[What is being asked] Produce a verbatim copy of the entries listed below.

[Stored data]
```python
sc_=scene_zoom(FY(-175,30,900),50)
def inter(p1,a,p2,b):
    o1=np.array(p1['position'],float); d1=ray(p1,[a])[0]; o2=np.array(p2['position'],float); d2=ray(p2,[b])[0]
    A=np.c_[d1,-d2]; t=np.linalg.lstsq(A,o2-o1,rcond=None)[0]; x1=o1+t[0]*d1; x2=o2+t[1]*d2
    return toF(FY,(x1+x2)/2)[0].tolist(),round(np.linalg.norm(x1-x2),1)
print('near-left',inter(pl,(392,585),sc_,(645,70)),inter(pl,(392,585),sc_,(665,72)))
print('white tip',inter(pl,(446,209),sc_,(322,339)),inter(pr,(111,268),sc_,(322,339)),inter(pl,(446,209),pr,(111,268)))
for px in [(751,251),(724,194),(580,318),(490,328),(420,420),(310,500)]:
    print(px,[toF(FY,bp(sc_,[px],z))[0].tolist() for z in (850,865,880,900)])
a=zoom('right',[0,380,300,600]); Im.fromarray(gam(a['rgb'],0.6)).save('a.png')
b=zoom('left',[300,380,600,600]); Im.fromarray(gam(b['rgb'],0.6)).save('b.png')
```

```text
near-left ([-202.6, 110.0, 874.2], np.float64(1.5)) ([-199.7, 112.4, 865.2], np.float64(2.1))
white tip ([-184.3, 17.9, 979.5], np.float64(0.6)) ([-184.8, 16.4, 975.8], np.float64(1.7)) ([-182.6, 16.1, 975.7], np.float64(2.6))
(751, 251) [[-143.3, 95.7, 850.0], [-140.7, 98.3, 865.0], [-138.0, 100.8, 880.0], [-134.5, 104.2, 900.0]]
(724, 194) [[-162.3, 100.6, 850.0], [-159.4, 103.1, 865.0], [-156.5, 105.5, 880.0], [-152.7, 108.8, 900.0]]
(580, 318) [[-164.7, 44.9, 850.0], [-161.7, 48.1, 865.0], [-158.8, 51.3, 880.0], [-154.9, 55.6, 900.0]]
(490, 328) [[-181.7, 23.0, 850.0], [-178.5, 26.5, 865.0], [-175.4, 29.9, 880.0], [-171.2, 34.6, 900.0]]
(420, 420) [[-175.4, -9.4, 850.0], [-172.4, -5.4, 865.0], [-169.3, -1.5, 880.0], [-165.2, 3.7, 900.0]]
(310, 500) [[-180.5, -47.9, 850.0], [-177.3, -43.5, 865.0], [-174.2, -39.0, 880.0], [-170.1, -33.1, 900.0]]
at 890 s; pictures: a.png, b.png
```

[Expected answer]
```python
sc_=scene_zoom(FY(-175,30,900),50)
def inter(p1,a,p2,b):
    o1=np.array(p1['position'],float); d1=ray(p1,[a])[0]; o2=np.array(p2['position'],float); d2=ray(p2,[b])[0]
    A=np.c_[d1,-d2]; t=np.linalg.lstsq(A,o2-o1,rcond=None)[0]; x1=o1+t[0]*d1; x2=o2+t[1]*d2
    return toF(FY,(x1+x2)/2)[0].tolist(),round(np.linalg.norm(x1-x2),1)
print('near-left',inter(pl,(392,585),sc_,(645,70)),inter(pl,(392,585),sc_,(665,72)))
print('white tip',inter(pl,(446,209),sc_,(322,339)),inter(pr,(111,268),sc_,(322,339)),inter(pl,(446,209),pr,(111,268)))
for px in [(751,251),(724,194),(580,318),(490,328),(420,420),(310,500)]:
    print(px,[toF(FY,bp(sc_,[px],z))[0].tolist() for z in (850,865,880,900)])
a=zoom('right',[0,380,300,600]); Im.fromarray(gam(a['rgb'],0.6)).save('a.png')
b=zoom('left',[300,380,600,600]); Im.fromarray(gam(b['rgb'],0.6)).save('b.png')
```

```text
near-left ([-202.6, 110.0, 874.2], np.float64(1.5)) ([-199.7, 112.4, 865.2], np.float64(2.1))
white tip ([-184.3, 17.9, 979.5], np.float64(0.6)) ([-184.8, 16.4, 975.8], np.float64(1.7)) ([-182.6, 16.1, 975.7], np.float64(2.6))
(751, 251) [[-143.3, 95.7, 850.0], [-140.7, 98.3, 865.0], [-138.0, 100.8, 880.0], [-134.5, 104.2, 900.0]]
(724, 194) [[-162.3, 100.6, 850.0], [-159.4, 103.1, 865.0], [-156.5, 105.5, 880.0], [-152.7, 108.8, 900.0]]
(580, 318) [[-164.7, 44.9, 850.0], [-161.7, 48.1, 865.0], [-158.8, 51.3, 880.0], [-154.9, 55.6, 900.0]]
(490, 328) [[-181.7, 23.0, 850.0], [-178.5, 26.5, 865.0], [-175.4, 29.9, 880.0], [-171.2, 34.6, 900.0]]
(420, 420) [[-175.4, -9.4, 850.0], [-172.4, -5.4, 865.0], [-169.3, -1.5, 880.0], [-165.2, 3.7, 900.0]]
(310, 500) [[-180.5, -47.9, 850.0], [-177.3, -43.5, 865.0], [-174.2, -39.0, 880.0], [-170.1, -33.1, 900.0]]
at 890 s; pictures: a.png, b.png
```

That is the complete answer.